Talep azalması devam ettiği müddetçe karlılık olmadığını belirten Yorgancılar, “Tarihi bir gevşeme döngüsü başlıyor. Maliye-Para Politikası Kopukluğu, işgücü piyasalarının direnç göstermesi başlıklardan diğerleri. Artan borç çevirme zorluklarının nedeni finansman yok. Yoğun seçim takvimi en önemlilerinden biri. Birçok ülkede bu yaşanıyor. Son yapılan seçimlerde aşırı sağcıların kazandığı bir gerçek. Jeopolitik belirsizliğin hakim olması ve bütçesel kaynaklı yeşil geçişte frene basılması diğer başlıklar. Ayrıca, korumacılığın artmaya devam etmesi konusunda, muhtelif tanımlamalar altında ülkeler korumacılığa devam ediyorlar” dedi.
“TCMB Başkanının görevden alınmasının en büyük zararı ekonomimize olur”
Dünya genelinde kısa ve dönem risklerle ilgili paylaşımlarda bulunan Yorgancılar, Türkiye özelinde riskleri değerlendirerek, “ Ekonomi yönetiminde olası değişiklik. Merkez Bankası başkanı bazı görüşmeler için ABD’de kaldı. Yurtiçinde farklı farklı şeyler çıktı. Olayı öyle bir boyuta geliyor ki Merkez Bankası başkanı görevden gitti diyelim, zararı bizim ekonomimize olur. Değişmese dahi, enflasyonla mücadelenin yarım kalması, artan jeopolitik risklerin yaratacağı askeri, siyasi, ekonomik sorunlar, AB’de talep daralmasının devam etmesi riskler arasında. Ayrıca, doğal afetler, yabancı yatırımcıların çekincelerini artıran hukuki kararlar, artan gelir dengesizliği ve yoksullaşmanın toplumsal konuları tetiklemesi geliyor.
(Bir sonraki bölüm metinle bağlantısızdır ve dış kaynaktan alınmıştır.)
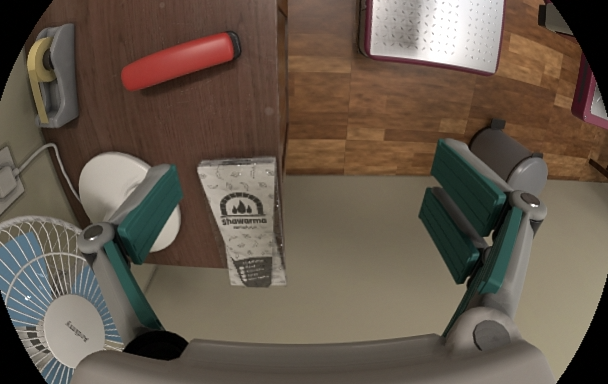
Borcu olan ve nakit dengesi bozulan KOBİ’lerin neden olacağı sorunlar, kapanma olmasa dahi yeni salgın riskleri, istihdam piyasasında arz-talep dengesizliği, beyin göçü, mülteci ve göçmen politikası Türkiye özelinde riskler arasında yer alıyor” diye konuştu.
Enflasyonu düşürmek için kemer sıkma çağrısı
EBSO’nun yaptığı anketin detaylarını paylaşan Ender Yorgancılar, küresel yavaşlamanın etkilerinin firmalar üzerinde yarı yarıya hissedildiğini söyledi. 2024 için sanayicinin kötümser olduğunu belirten Yorgancılar, “Firmaların yüzde 40’ı iç pazarda siparişlerin değişmediğini, yüzde 32’si farklı oranlarda arttığını sadece yüzde 28’i siparişlerin azaldığını ifade etmiş. Firmaların yüzde 37’si dış pazarda siparişleri değişmezken, yüzde 34’ü azalma yüzde 30’un artış gerçekleşmiş. 2023 yılındaki üretimin küresel yavaşlamadan nasıl etkilendi sorumuza, yüzde 45 üretimlerin azaldığı, 31 değişmediği 24’ü arttığını ifade etmiş. Küresel yavaşlamayı firmalarımız yarı yarıya hissetmiş durumda. 2024 yılıyla ilgili üyelerimiz kötümser. Firmaların yüzde 46’sı 2024 yılı ilk yarısında içerde ekonominin kötü olmaya devam edeceğini, yüzde 35’in daha da kötü olacağını düşünüyor. İyileşme olacağını düşünenlerin oranı yüzde 19. Biz enflasyonla mücadele edeceksek, ki hedefimiz de doğru olan da bu, mutlaka içerde kemerleri sıkacağız. Başka hiçbir yolu yok. Bol para, bol harcama ile bu ülkede enflasyon düşmez. Yurtdışında müşteri talepleri azalıyor. Dışarıya satamıyoruz, içeriye satamıyoruz. 2024 yılının dövizle ilgili üyelerimizin yarısı dolar-TL kurunun 40 TL’nin çıkacağı öngörüsünde bulunmuş. Yüzde 43’ü de yılsonu enflasyonuyla ilgili yüzde 60’ın üzerinde olacağın düşünüyor. Orta vadede bu yılki açıklanan enflasyon beklentisi yüzde 33’tür. Bu sene yüzde 60 enflasyonu gerçekleştirirsek, 2023 ile hiçbir fark kalmıyor. O açıdan mutlaka bu yıl enflasyonun aşağı doğru gideceğini tahmin ediyorum” ifadelerini kullandı.